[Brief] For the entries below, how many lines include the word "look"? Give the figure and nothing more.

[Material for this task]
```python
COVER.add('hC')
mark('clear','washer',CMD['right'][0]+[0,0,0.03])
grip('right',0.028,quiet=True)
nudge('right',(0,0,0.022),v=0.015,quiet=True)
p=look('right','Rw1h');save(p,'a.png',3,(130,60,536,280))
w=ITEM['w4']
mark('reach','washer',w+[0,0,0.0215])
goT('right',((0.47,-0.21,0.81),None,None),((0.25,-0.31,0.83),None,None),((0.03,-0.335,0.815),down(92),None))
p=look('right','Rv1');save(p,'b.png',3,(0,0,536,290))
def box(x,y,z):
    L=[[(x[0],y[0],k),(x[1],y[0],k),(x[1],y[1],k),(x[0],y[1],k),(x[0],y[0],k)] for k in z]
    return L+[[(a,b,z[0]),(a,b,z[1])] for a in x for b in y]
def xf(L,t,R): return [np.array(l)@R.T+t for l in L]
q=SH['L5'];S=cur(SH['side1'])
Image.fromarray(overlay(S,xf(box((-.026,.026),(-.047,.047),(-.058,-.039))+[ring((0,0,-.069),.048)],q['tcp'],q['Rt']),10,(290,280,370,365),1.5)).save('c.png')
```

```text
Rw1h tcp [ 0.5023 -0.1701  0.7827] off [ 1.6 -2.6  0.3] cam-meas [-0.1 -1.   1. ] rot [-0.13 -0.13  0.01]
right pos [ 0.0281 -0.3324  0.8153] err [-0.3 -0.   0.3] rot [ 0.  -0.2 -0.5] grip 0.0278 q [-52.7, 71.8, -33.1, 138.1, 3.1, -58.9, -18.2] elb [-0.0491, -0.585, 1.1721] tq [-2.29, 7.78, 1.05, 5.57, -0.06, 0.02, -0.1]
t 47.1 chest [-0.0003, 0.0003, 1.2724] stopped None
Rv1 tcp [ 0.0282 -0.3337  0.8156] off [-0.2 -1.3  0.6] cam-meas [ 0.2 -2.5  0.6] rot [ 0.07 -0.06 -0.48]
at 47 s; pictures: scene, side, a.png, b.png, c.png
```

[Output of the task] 2